It is possible that many companies think early turnover is just “the cost of doing business.” My recent work with the U.S. Census Bureau makes clear that there are fewer new workers coming our way, so I think it is time that we get a lot smarter about who we hire and how we retain them. Here are four ideas that I promise will work because if you don’t address it now, turnover may just cost you your business.
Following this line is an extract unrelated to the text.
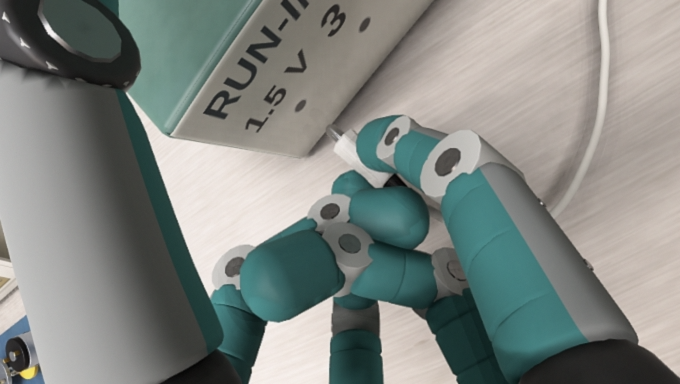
Are Employees Quitting Because of Pay?
The most recent quits data from our Bureau of Labor Statistics is startling. About 2.9% of our workforce quit in August, equating to 4.3 million workers. Annualized this means 35% of the U.S. workforce will walk off their jobs in 2021, more than one-third of all workers. Here are just a few industry numbers for that month:
- 892,000 from restaurants, bars, and hotels
- 721,000 from retail
- 706,000 from professional business services
- 534,000 from healthcare and social assistance
The data doesn’t tell us why people quit, just that they quit. Making this worse, the labor market is still down five million jobs since before the pandemic. So the math tells us MORE workers are quitting FEWER jobs.
The worse news is this problem might never go away. Of 52 economists surveyed by The Wall Street Journal, 22 predicted that workforce participation would never return to its pre-pandemic level.[i] That same report detailed a partial list of companies trying to hire thousands of workers for the near-approaching holiday season…Amazon and Walmart are seeking 300,000 workers between them while UPS and FedEx are hoping to hire nearly 200,000 package handlers and other workers. How will that work out?
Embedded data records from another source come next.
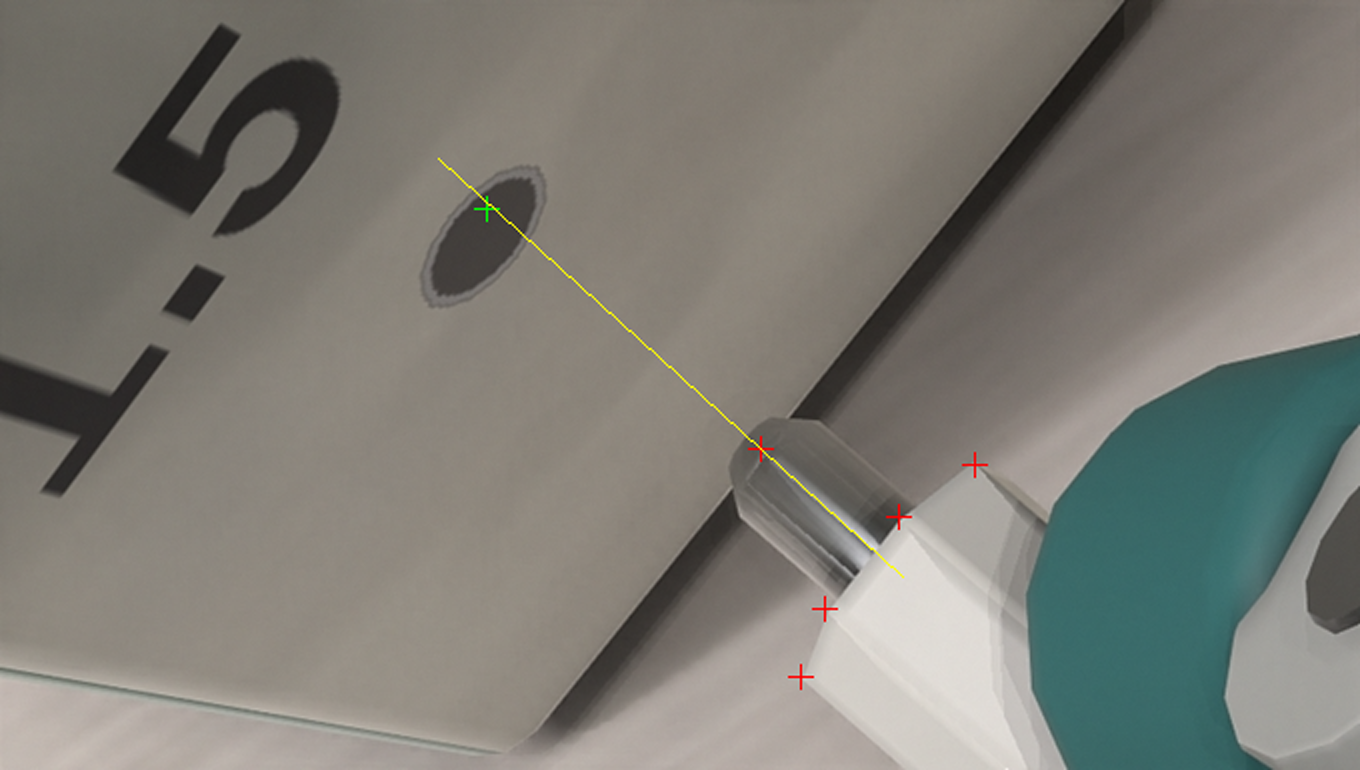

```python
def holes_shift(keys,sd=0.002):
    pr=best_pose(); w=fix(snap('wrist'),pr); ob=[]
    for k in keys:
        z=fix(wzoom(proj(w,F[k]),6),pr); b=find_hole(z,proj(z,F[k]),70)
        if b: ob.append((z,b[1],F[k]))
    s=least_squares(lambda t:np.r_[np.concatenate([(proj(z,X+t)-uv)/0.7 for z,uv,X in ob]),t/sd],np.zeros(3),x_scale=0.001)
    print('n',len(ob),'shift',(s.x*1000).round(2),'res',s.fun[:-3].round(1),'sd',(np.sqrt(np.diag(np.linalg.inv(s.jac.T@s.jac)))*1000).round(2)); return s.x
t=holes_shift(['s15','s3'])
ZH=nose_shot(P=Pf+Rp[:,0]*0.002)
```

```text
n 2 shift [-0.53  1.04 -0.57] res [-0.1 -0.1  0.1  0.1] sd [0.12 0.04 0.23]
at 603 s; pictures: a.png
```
More evidence is that television commercials for major job-posting sites have switched from seeking more companies to seeking more applicants. Enough employers are pumping large sums of money into Indeed and similar sites that Indeed itself is seeking more applicants. It’s the workers who are missing.
Then comes along the usually-great phenomenon that our governments want to create MORE jobs…at a time when we can’t find enough workers to fill the current ones. How many times can we say “unprecedented”?
Our Comprehensive Turnover Solution is designed to get results for companies like yours by cutting turnover 30% and more and implementing Stay Interviews the right way is key to this. Write me or connect with me if you want to learn more…DFinnegan@C-SuiteAnalytics.com.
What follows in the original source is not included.